Выбрать главу
Савва, жирная скотинушка, В три обхвата животинушка, Ничего-то он не ведает, На день по пять раз обедает… —

так пел он, сведя свои темные брови и набирая все больше и больше воздуха в грудь и превращая воздух в эти сильные и стремительно летящие в цель слова, и звон балалайки, так же, как все эти молчаливые, слушающие лица, подтверждал обличительную правду песни.

Прошлой весной, когда я был в Москве и ходил по картинным галереям, смотрел спектакли Художественного театра, все время мои впечатления сопровождались именем Саввы Морозова. Это он скупил во Франции Дега, Ренуара, Гогена — все эти тающие цветные краски. Это он построил Художественный театр, в котором я видел Станиславского в «Хозяйке гостиницы» на сцене, залитой ярким светом мхатовского итальянского солнца, изготовленного в лабораториях театра.

А песня выговаривала:

Гувернантки-итальяночки. Они ходят словно павушки, Удовольствие для Саввушки…

И тут впервые и на всю жизнь понял я, и не только по-книжному, но по-живому, понял сердцем, что все великолепие культуры, к которой я привык с детства, возросло на крови и труде этих вот людей, которые сегодня с неистовым криком «даешь Урал!» кинулись в атаку против белых.

Много марксистских книг прочел я до этого и почти наизусть знал «Коммунистический Манифест». Эти книги привели меня сюда, в ряды бойцов за коммунистическое общество.

Но никогда до этого вечера не чувствовал я всю красоту нашей правды, как в эти минуты, когда слушал записанный кровью и скрепленный весело-грозными звуками «камаринского» манифест московских ткачей…

Пароль братства

Тот давний летний вечер июня 1918 года был прохладен. Такими всегда бывают летние вечера в хвойных лесах Среднего Урала…

Под Нязепетровском фронт наш окреп, белые, сделав несколько попыток сломить нас с ходу и наталкиваясь на отпор, все возрастающий, против наших окопов отрыли свои.

— Пойдешь сегодня связным в роту к мадьярам! — сказал мне Кудрявцев в тот вечер при распределении нарядов.

Мадьяры стояли на самом крайнем фланге нашего участка фронта; фронт в то время еще не был сплошным. Венгерская рота была одной из самых крепких частей на нашем участке, и ей была доверена охрана этого уязвимого места.

И вот уже перед рассветом, взяв свою винтовку и котелок, я отправился к мадьярам. Что это за народ мадьяры, я не знал и имел о них представление самое туманное.

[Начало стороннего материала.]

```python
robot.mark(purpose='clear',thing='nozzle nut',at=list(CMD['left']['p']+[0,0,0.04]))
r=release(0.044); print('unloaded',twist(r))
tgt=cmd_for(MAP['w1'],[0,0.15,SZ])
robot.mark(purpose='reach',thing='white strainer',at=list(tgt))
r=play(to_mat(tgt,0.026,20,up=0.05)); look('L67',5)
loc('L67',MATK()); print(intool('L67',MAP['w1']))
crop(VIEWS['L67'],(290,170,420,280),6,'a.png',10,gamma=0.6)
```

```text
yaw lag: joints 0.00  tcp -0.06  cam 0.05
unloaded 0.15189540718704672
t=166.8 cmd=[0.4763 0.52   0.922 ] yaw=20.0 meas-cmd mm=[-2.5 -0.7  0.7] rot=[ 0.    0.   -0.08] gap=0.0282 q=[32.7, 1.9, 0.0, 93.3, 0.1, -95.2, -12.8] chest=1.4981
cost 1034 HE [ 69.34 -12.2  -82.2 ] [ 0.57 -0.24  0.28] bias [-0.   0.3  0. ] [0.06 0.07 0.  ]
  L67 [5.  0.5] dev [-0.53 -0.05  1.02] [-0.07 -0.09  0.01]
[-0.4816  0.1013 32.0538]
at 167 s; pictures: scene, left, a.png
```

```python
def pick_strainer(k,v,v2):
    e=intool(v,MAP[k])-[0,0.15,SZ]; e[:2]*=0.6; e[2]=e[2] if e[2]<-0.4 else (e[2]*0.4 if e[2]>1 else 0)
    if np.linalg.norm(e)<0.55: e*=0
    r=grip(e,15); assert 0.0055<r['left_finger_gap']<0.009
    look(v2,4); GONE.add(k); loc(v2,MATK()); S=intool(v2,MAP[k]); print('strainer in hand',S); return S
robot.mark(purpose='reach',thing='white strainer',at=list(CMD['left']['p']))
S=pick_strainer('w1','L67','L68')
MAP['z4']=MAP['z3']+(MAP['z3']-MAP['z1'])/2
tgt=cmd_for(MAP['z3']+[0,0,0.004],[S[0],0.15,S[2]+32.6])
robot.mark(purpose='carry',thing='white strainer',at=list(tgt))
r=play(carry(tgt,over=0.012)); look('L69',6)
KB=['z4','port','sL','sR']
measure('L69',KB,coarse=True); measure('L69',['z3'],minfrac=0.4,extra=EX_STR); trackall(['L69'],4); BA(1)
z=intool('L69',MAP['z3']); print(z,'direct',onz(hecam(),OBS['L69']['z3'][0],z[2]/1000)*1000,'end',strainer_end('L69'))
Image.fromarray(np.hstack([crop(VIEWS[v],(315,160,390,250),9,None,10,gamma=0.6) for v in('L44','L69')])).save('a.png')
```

Но за короткое время пребывания на фронте репутация хороших солдат уже прочно укрепилась за ними.

Вязкая болотистая тропка, по которой в тот предрассветный час шел я к мадьярам, мне была хорошо известна еще по предыдущим передвижениям, да и окружавшая меня природа была родная, любимая с детства… Ночи здесь еще не были белые, как в местностях более северных, но они были светлые, и казалось, что тропинка уходит в темноту, а по мере того как идешь по ней, она выступает все явственнее, тьма отходит дальше, и вблизи уже видны осыпанные росой спящие кусты дикой малины и черемухи. А вон поднялся большой муравейник, обозначились мшистые камни, подъем на скалистую гривку, за которой уже слышно, как шумит река. Как раз над нею — окопы мадьяров. И вдруг — я сразу ушел за кусты — раздалась стрельба, совсем близко навалилась беспорядочная куча выстрелов, яростных криков…

Ничего неожиданного в этом не было. Именно такой предрассветный час белые не раз выбирали для нападения, и случалось, что мы не выдерживали их натиска.

Но мадьяры, видимо, выдержали это испытание. Стрельба затихла, она уходила куда-то вбок, и, когда я уже на рассвете, туманном и зябком, дошел до мадьярской роты, при мне приносили убитых и перевязывали раненых.

Среди общей суеты я не сразу нашел командира роты, к которому должен был явиться, и довольно долго просидел возле землянки, отрытой в каменистом грунте на высоком берегу реки, слушая совершенно незнакомый мне и непонятный говор мадьяр и задавая себе вопрос: на каком же языке я буду с командиром объясняться?

Наконец появился командир роты — он участвовал в преследовании белых и был ранен. Правая рука у него была на перевязи, и рукав куртки австрийского образца болтался пустой. Я представился ему по-русски, он с улыбкой, сразу скрасившей его худощавое черноусое лицо, покачал головой и спросил меня:

— Говорите ли вы по-немецки?

Его немецкая речь была своеобразна: вместо «х» он говорил «ш» и вместо «з» — «с», но понять его можно было свободно.